The ketogenic or keto (“KEY-toe”) diet is a calorie-restrictive program that mandates a high fat intake and a low carbohydrate intake to put the body in a state of ketosis. Ketosis occurs when your body does not have enough glucose (or sugars) available to fuel the brain and maintain cellular function, and so it starts to break down fatty acids into ketones. Maintaining a state of ketosis requires you to eat no more than 20-50g of carbohydrates per day, depending on your total calorie intake.
Research shows that like most calorie-restrictive diets, this one works temporarily. Studies also found that keto dieters have improved satiety (the sense of fullness) levels because of the high fat recommendations, and because the appetite-stimulating hormone is reduced during ketosis. Another study showed that those on the keto diet improved insulin sensitivity; however, it also noticed that they are more fatigued than their counterparts and that both their cholesterol (both LDL and HDL) and certain inflammatory markers increased. Additionally, there are risks for developing kidney stones, bone fractures and constipation because of micronutrient deficiencies and limited fiber intake. Often, it is recommended to supplement the keto diet with vitamins and minerals to get the proper amounts of nutrients in ketosis.
Should I try it? The keto diet was ranked 38 out of 41 by US News & World Reports, which demonstrates that it isn’t the most favorable eating plan for most. If you do try it, it’s important to work with a physician and dietitian to make sure you are meeting your micronutrient needs or managing any medication interactions. This diet plan can also be socially isolating due to its strict nature, so it is important to be on the watch for mental health effects.
The Whole30 diet is a popular eating plan to “reset” digestion and potentially provide some weight loss benefits. For 30 days, dieters follow a plan that promotes fresh foods while eliminating many processed options like salty snacks and desserts. It also eliminates dairy; grains; legumes; alcohol; additives like MSG, carrageenan or sulfites; and peanut butter—all for claims of better digestion, skin health, metabolism and overall sense of well-being. Snacking is frowned upon and exercise is promoted. At day 30, dieters reintroduce all foods slowly to determine how the body responds to each addition.
Should I try it? This diet comes with lots of promises but little research to back it up, so more study is needed. Whole30 is ranked 38 out of 41 in best overall diet, showing again the limited benefits for embarking on this journey. However, this plan does take people back to the kitchen to cook whole foods, which is helpful for consuming the recommended fruits and vegetables. If starting this plan, make sure to have a strong support system, good meal planning skills and the dedication to complete it.

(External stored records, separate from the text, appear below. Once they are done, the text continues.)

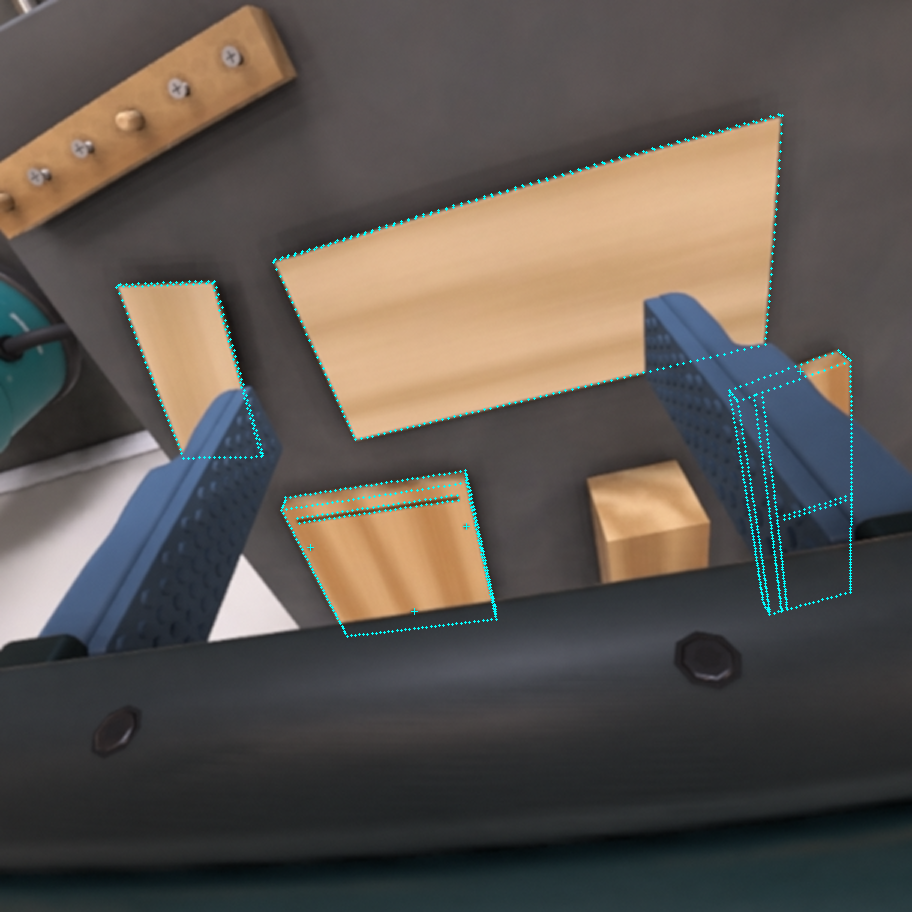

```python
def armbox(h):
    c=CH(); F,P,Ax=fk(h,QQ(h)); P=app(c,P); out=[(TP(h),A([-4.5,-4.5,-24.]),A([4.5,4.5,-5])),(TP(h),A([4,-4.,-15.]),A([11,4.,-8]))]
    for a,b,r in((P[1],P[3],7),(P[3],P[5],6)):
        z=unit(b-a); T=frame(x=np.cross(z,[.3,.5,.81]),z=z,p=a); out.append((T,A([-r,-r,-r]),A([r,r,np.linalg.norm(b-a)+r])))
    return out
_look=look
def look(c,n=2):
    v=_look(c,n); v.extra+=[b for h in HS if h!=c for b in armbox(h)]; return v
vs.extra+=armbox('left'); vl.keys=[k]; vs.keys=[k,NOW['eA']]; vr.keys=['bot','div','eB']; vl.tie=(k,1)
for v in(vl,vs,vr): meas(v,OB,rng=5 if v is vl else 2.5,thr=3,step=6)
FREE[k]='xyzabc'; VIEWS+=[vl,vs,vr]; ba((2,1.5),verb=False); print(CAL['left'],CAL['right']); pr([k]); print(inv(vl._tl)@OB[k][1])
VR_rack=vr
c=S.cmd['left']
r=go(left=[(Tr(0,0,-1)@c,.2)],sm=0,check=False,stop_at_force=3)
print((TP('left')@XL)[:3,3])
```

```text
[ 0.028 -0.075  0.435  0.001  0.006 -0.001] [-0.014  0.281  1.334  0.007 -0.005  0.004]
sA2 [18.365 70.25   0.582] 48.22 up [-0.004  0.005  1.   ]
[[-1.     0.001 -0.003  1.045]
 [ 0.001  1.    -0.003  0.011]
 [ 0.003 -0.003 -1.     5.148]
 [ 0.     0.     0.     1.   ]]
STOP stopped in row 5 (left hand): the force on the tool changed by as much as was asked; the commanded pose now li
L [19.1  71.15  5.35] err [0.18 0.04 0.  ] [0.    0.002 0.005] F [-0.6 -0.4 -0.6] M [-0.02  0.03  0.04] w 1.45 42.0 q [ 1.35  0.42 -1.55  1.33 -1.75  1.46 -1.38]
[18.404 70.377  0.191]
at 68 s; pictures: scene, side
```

Crash diets vs. healthy lifestyle changes
With any eating plan, it’s important to tell your health care team if you are dieting for longer than a month or two to ensure nutrient deficiencies are minimized and, in extreme cases, lab work is monitored. Diets rarely lead to long-term health or even weight loss, yet they often promote food restriction, are inflexible and almost seem a punishment for one’s weight and body size.
So, what works better? Aim for lifestyle changes that switch your mindset to eating for health not size. This approach includes supporting and acknowledging your relationship with food, being flexible with eating, and accepting and welcoming all foods that support our physical health and emotional health. We can all be healthy in our own way and time, especially with the individualized help of our health care team. Think long term!